The Israeli army summoned more than 360,000 reserve forces, representing 3 quarters of these forces estimated at 465,000. They are essentially labor workers in many important industries, which caused a noticeable decline in them since the start of the war last October 7.
The Ministry of Finance’s forecasts indicate that the GDP loss for the current year amounts to 1.4 percent, and the political leadership hopes that the war will not last for several months.
Reserve return plan
On November 20, Israeli army spokesman Daniel Hagari confirmed, during his daily statement, that there were demobilizations of reserve soldiers, even though the war on Gaza had not yet ended.
Hagari said: “The army decides the size of the reserve forces in the battle, and we are making calculations regarding some of the number of these forces whose members are returned home, depending on several factors,” attributing one of the reasons for this to “keeping the economy in good condition, to be able to continue fighting.”
The Washington Post reported last week that most senior leaders agree that within a month or two, Israel can withdraw its forces from city centers and form smaller attack brigades around Gaza City, for example, to attack fighters.

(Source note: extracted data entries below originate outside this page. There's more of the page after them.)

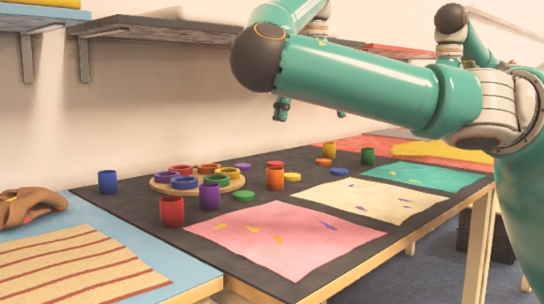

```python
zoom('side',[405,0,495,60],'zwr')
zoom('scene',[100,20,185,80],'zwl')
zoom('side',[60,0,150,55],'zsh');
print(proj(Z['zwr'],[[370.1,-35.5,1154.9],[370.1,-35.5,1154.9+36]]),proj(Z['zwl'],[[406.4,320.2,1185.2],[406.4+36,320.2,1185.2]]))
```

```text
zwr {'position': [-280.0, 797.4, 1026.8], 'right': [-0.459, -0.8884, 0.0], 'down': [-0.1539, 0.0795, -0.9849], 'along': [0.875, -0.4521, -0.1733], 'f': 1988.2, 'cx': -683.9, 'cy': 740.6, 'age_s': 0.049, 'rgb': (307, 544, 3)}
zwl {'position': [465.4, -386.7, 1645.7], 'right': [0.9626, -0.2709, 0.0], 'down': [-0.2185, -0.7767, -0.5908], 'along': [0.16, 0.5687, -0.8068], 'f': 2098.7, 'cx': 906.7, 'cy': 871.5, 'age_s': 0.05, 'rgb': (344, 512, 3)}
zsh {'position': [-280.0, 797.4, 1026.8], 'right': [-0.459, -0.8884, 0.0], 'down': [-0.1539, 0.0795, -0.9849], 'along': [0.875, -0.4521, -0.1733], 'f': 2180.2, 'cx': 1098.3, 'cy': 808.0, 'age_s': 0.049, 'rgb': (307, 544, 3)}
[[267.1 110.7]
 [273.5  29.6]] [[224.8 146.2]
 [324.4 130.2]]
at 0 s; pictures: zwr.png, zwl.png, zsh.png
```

Hamas” when they came out of the tunnels.
Threats to the economy
Political analyst and military expert, Kamal Al-Zaghoul, indicated to Sky News Arabia that Israel must rearrange its priorities regarding forces, by clarifying the losses that Israel was surprised by as a result of using this large amount of reserves:
- Israel needs to return its reserve soldiers to be able to operate its economy, especially in ports and commercial establishments; To ensure the continuous flow of goods so that you can repay the loans you recently obtained.
- Israel borrowed $6 billion to finance its war on Gaza from international investors through American banks, and is paying returns on some bonds at very high costs compared to paying on previous bonds, even though it obtained a billion dollars in donations from Americans.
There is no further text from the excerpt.